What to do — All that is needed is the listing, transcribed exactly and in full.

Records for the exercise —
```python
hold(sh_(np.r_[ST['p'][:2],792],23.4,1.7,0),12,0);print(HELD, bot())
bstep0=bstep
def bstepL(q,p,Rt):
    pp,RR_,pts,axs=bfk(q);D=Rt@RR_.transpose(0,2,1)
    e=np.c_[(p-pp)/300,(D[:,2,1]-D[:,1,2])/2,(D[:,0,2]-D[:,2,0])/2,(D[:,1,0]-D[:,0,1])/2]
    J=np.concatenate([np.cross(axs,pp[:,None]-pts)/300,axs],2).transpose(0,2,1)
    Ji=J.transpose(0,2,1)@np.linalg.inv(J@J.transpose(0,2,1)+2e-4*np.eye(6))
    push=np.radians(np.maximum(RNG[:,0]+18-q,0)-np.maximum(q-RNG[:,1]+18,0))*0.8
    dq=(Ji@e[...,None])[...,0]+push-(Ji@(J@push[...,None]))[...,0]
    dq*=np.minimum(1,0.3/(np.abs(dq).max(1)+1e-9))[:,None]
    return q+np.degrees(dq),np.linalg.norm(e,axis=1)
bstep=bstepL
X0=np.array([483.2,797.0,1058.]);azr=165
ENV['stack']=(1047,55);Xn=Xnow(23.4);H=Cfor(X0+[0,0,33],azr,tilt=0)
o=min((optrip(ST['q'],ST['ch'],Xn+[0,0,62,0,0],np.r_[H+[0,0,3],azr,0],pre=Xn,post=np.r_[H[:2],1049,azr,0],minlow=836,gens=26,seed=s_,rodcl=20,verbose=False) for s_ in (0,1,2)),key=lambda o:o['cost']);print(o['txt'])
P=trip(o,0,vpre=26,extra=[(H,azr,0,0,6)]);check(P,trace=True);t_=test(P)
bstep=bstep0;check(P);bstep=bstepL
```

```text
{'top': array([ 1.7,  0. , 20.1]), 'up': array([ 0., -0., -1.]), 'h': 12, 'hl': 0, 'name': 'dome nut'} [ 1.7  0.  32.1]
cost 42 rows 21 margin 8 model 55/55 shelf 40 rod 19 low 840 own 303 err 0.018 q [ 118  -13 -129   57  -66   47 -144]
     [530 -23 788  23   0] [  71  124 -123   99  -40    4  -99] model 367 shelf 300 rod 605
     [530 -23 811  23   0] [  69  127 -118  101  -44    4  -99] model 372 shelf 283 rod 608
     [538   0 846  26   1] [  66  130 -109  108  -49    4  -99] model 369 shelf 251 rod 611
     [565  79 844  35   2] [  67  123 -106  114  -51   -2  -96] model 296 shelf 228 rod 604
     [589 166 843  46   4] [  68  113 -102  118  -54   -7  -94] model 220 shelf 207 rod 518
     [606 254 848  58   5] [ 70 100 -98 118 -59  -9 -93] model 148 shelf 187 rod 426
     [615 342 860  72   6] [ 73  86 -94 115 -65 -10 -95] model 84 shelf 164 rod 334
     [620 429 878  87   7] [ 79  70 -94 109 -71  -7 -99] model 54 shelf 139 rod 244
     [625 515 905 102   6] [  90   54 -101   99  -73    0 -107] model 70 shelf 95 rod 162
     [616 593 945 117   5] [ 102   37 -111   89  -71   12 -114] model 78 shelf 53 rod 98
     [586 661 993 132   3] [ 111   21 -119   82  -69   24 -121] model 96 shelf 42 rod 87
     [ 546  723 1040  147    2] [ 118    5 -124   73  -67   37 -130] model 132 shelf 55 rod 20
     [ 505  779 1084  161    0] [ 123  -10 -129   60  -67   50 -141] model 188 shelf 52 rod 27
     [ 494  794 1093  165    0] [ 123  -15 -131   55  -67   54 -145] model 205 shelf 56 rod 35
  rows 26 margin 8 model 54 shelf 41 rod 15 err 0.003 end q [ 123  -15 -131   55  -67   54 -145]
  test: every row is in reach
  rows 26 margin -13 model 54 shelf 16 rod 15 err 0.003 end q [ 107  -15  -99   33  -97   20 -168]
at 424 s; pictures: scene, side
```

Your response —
```python
hold(sh_(np.r_[ST['p'][:2],792],23.4,1.7,0),12,0);print(HELD, bot())
bstep0=bstep
def bstepL(q,p,Rt):
    pp,RR_,pts,axs=bfk(q);D=Rt@RR_.transpose(0,2,1)
    e=np.c_[(p-pp)/300,(D[:,2,1]-D[:,1,2])/2,(D[:,0,2]-D[:,2,0])/2,(D[:,1,0]-D[:,0,1])/2]
    J=np.concatenate([np.cross(axs,pp[:,None]-pts)/300,axs],2).transpose(0,2,1)
    Ji=J.transpose(0,2,1)@np.linalg.inv(J@J.transpose(0,2,1)+2e-4*np.eye(6))
    push=np.radians(np.maximum(RNG[:,0]+18-q,0)-np.maximum(q-RNG[:,1]+18,0))*0.8
    dq=(Ji@e[...,None])[...,0]+push-(Ji@(J@push[...,None]))[...,0]
    dq*=np.minimum(1,0.3/(np.abs(dq).max(1)+1e-9))[:,None]
    return q+np.degrees(dq),np.linalg.norm(e,axis=1)
bstep=bstepL
X0=np.array([483.2,797.0,1058.]);azr=165
ENV['stack']=(1047,55);Xn=Xnow(23.4);H=Cfor(X0+[0,0,33],azr,tilt=0)
o=min((optrip(ST['q'],ST['ch'],Xn+[0,0,62,0,0],np.r_[H+[0,0,3],azr,0],pre=Xn,post=np.r_[H[:2],1049,azr,0],minlow=836,gens=26,seed=s_,rodcl=20,verbose=False) for s_ in (0,1,2)),key=lambda o:o['cost']);print(o['txt'])
P=trip(o,0,vpre=26,extra=[(H,azr,0,0,6)]);check(P,trace=True);t_=test(P)
bstep=bstep0;check(P);bstep=bstepL
```

```text
{'top': array([ 1.7,  0. , 20.1]), 'up': array([ 0., -0., -1.]), 'h': 12, 'hl': 0, 'name': 'dome nut'} [ 1.7  0.  32.1]
cost 42 rows 21 margin 8 model 55/55 shelf 40 rod 19 low 840 own 303 err 0.018 q [ 118  -13 -129   57  -66   47 -144]
     [530 -23 788  23   0] [  71  124 -123   99  -40    4  -99] model 367 shelf 300 rod 605
     [530 -23 811  23   0] [  69  127 -118  101  -44    4  -99] model 372 shelf 283 rod 608
     [538   0 846  26   1] [  66  130 -109  108  -49    4  -99] model 369 shelf 251 rod 611
     [565  79 844  35   2] [  67  123 -106  114  -51   -2  -96] model 296 shelf 228 rod 604
     [589 166 843  46   4] [  68  113 -102  118  -54   -7  -94] model 220 shelf 207 rod 518
     [606 254 848  58   5] [ 70 100 -98 118 -59  -9 -93] model 148 shelf 187 rod 426
     [615 342 860  72   6] [ 73  86 -94 115 -65 -10 -95] model 84 shelf 164 rod 334
     [620 429 878  87   7] [ 79  70 -94 109 -71  -7 -99] model 54 shelf 139 rod 244
     [625 515 905 102   6] [  90   54 -101   99  -73    0 -107] model 70 shelf 95 rod 162
     [616 593 945 117   5] [ 102   37 -111   89  -71   12 -114] model 78 shelf 53 rod 98
     [586 661 993 132   3] [ 111   21 -119   82  -69   24 -121] model 96 shelf 42 rod 87
     [ 546  723 1040  147    2] [ 118    5 -124   73  -67   37 -130] model 132 shelf 55 rod 20
     [ 505  779 1084  161    0] [ 123  -10 -129   60  -67   50 -141] model 188 shelf 52 rod 27
     [ 494  794 1093  165    0] [ 123  -15 -131   55  -67   54 -145] model 205 shelf 56 rod 35
  rows 26 margin 8 model 54 shelf 41 rod 15 err 0.003 end q [ 123  -15 -131   55  -67   54 -145]
  test: every row is in reach
  rows 26 margin -13 model 54 shelf 16 rod 15 err 0.003 end q [ 107  -15  -99   33  -97   20 -168]
at 424 s; pictures: scene, side
```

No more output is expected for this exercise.